BBC Facing Major Shakeup as Credibility Slips

LONDON — The BBC, arguably the world’s greatest broadcast news organization, is in deep trouble. Its boss has resigned after less than two months on the job. Its management is facing a major shakeup. And it is about to be sued as a result of a horribly botched investigative news report on pedophiles. 
 
But the problems of the “Beeb” (as it is fondly known here) are much broader and have deeper roots than the current scandal.
 
In the years that I have lived in London, I have watched with dismay as the BBC domestic news broadcasts have gone down market, seemingly following in the footsteps of American commercial news broadcasting.
 
I am not talking about BBC World, BBC America or the BBC World Service radio, which are beamed to the rest of the world. They are still the gold standard of broadcast journalism.
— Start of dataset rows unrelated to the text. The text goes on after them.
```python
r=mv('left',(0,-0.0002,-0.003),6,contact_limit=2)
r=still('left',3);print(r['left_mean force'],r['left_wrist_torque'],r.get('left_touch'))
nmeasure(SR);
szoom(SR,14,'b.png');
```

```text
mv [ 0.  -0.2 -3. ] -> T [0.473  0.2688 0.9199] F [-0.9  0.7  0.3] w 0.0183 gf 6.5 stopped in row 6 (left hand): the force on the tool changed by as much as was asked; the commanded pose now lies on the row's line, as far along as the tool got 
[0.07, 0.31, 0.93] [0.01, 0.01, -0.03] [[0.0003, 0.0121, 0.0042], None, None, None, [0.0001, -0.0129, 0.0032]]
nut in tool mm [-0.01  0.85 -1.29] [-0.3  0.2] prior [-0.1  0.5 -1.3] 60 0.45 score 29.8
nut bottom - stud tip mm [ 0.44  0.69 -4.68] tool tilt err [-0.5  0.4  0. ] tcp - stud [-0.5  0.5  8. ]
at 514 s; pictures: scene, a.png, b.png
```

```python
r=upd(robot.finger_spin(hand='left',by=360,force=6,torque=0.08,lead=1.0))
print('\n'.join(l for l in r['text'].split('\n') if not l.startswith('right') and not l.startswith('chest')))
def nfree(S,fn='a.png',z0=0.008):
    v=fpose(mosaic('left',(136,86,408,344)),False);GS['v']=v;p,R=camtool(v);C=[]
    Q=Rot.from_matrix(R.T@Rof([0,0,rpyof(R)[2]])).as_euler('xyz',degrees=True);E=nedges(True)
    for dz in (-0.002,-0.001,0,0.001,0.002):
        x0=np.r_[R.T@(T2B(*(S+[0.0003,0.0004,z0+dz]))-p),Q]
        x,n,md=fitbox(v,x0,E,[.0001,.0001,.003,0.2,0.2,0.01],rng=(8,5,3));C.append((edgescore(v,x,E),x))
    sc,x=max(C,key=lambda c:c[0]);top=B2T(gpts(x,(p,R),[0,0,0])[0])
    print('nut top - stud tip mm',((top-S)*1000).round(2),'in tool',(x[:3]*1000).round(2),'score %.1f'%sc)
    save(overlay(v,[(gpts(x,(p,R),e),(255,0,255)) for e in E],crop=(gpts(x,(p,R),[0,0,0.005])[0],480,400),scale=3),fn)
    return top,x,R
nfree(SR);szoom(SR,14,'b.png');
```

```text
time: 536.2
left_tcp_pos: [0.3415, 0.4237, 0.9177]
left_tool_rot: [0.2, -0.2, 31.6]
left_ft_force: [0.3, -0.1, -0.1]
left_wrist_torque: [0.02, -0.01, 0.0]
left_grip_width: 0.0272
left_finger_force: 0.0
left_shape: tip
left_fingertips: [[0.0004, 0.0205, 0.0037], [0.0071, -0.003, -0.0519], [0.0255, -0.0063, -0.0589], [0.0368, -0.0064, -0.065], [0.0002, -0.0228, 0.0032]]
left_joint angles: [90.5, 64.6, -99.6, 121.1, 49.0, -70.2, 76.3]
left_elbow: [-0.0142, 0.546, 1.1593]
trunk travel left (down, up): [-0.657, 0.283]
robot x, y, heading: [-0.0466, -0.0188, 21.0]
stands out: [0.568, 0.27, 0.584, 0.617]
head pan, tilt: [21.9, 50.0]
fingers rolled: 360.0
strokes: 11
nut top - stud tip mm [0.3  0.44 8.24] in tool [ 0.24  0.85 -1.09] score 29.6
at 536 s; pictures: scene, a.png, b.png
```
It’s the BBC you watch and hear in this country that has gone relentlessly downhill until on some days it is almost indistinguishable from the dumbed down news and infotainment you get in America.
 
There are days and even weeks of running stories about little white girls missing and feared to have met a terrible fate. Celebrity news is prominently featured, along with a heavy dose of crime stories.
 
The BBC domestic service seems to be in a race for ratings, and at the same time has been making deep cuts in its news budget. In short, it suffers from some of the ills of American commercial broadcast and cable news, despite the fact that the BBC is handsomely funded by a tax of more than $230 a year paid by every household owning a color TV set.
 
This guaranteed income helps the BBC resist the sort of government interference with the news that is typical in other countries that have government-owned broadcasters. It also frees it from the need to cheapen and hype the news in an effort to boost ratings and advertising revenue (since there is no advertising on the BBC).
 
Many of the BBC’s problems are self-inflicted. Instead of cutting the fat from its bloated layers of highly paid management, it has been slashing the budget for the people who actually report and put the news on the air.
 
The BBC is now paying for these mistakes.  Production of the pedophile story that led to the resignation of the director general, George Entwistle, had been outsourced to a private news organization, presumably as a cost saving measure. The result was shoddy journalism.
 
That was then compounded by the fact that the BBC’s top-heavy layers of management are so dysfunctional that no one informed the director general about a potentially false and explosive story before it was broadcast.
 
Ironically, the Americanization of the BBC domestic service has been happening at a time when there is at long last an indication that at least one major US broadcaster is returning to its hard news roots and becoming more like the old BBC domestic service.
 
Since last year when “60 Minutes” executive producer Jeff Fager became chairman of CBS News and Scott Pelley anchor of the Evening News, I have watched it refocus on real news, expanding its coverage and tackling important subjects that American networks had dropped for lighter fare. The changes are incremental. You cannot rebuild a news organization overnight. CBS, the network I once worked for, still has too few experienced foreign correspondents, but the company is clearly headed in the right direction.
 
So far, there are no signs of change at rivals NBC News and ABC News, but if CBS News can become a more credible and also profitable news organization, the others might be tempted to follow Fager’s example.
 
Meanwhile, staff morale at CBS News is now sky high – and has hit rock bottom at the Beeb.